Bencana Lingkungan & Urgensi Omnibus Law Lingkungan
Kolom

Bencana Lingkungan & Urgensi Omnibus Law Lingkungan

​​​​​​​Gagasan penyusunan regulasi omnibus law lingkungan haruslah mampu mengatasi permasalahan-permasalahan lingkungan baik di daerah maupun di perkotaan berjangka panjang.

Bacaan 2 Menit
Wahyu Nugroho. Foto: Istimewa
Wahyu Nugroho. Foto: Istimewa

Permasalahan lingkungan menjadi vital bagi kehidupan manusia dan makhluk hidup lainnya saat terjadi ketidakseimbangan alam dan ekosistem karena tidak mendapatkan daya dukung maupun daya tampung lingkungan hidup.
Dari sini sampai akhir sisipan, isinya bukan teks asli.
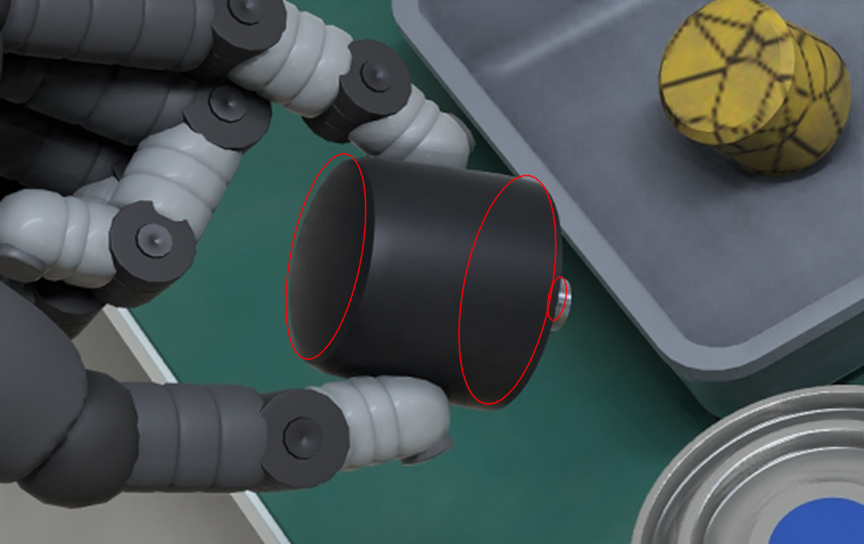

Memasuki awal tahun 2020 disambut dengan banjir di sejumlah wilayah khususnya Jabodetabek menjadi pelajaran berharga akan pentingnya manusia dalam menjaga lingkungan.

 

Dampak manusia yang tidak menjaga dan menghormati lingkungan belakangan ini berupa banjir, kebakaran hutan maupun tanah longsor bukan hanya dinilai sebagai fenomena alam belaka, melainkan juga karena kesalahan manusia (human error). Bahkan, bencana lingkungan ini menjadi bencana global atau internasional, karena di beberapa negara seperti Australia, Filipina juga mengalami hal yang sama.

 

Manusia yang berjubah penguasa menjadi titik penentu dalam kebijakan lingkungan dan penataan ruang untuk melakukan evaluasi dan reorientasi agenda investasi yang tetap taat terhadap instrumen lingkungan hidup yang dikemas dalam sebuah regulasi. Di sinilah fungsi preventif harus berjalan, bukan melakukan beberapa langkah atau penindakan setelah terjadi bencana lingkungan yang setelah ditarik ke atas, ada kaitannya dengan permasalahan kesalahan atas kebijakan lingkungan, pelanggaran tata ruang dan perizinan.  

 

Membangun Budaya Kesadaran kolektif

Manusia baru menyadari bahwa pada saat terjadi bencana atau musibah berkaitan dengan ketidakseimbangan alam mengingatkan akan pentingnya membangun kesadaran kolektif dalam menjaga keseimbangan lingkungan dengan berbagai cara, di antaranya adalah ketersediaan ruang terbuka hijau publik dan ruang terbuka hijau privat bagi setiap rumah, gerakan hijaunisasi baik dalam konsumsi produk, mengurangi timbulnya sampah, maupun penggunaan barang bekas yang dapat dimanfaatkan kembali dengan prinsip reduce-reuse-recycle.

 

Di negara-negara maju seperti jepang dan Korea Selatan telah berhasil dalam melakukan pengolahan sampah yang dapat didaur ulang, bahkan Norwegia dengan sistem deposit setiap pembelian botol minum. Selain persoalan budaya masyarakat dan kebijakan lingkungan atas konsumsi produk, juga tak kalah pentingnya ketaatan investor terhadap instrumen lingkungan yang diikuti dengan pengawasan pemerintah dan masyarakat.

 

Budaya kesadaran kolektif yang semakin meningkat, akan melahirkan sistem ‘Atur Diri Sendiri’ (ADS) dalam kebijakan lingkungan hidup. Namun saat ini di Indonesia masih menggunakan sistem ‘Atur Dan Awasi’ (ADA), artinya regulasi, perizinan yang dikeluarkan oleh pemerintah, kemudian diikuti dengan pengawasan, dan diikuti dengan ketegasan dalam pemberian sanksi dari administrasi, perdata, hingga pidana apabila terindikasikan ada kejahatan lingkungan.

 

Indonesia sebagai negara berkembang yang masih memanfaatkan sumber daya alam sebagai bahan baku untuk pembangunan ekonomi nasional, masih berada dalam taraf atur dan awasi, mengingat kesadaran dalam perizinan dan diikuti dengan pengawasan hingga pemberian sanksi masih sangat diperlukan, khususnya instrumen di bidang lingkungan sebagai fungsi pengendalian.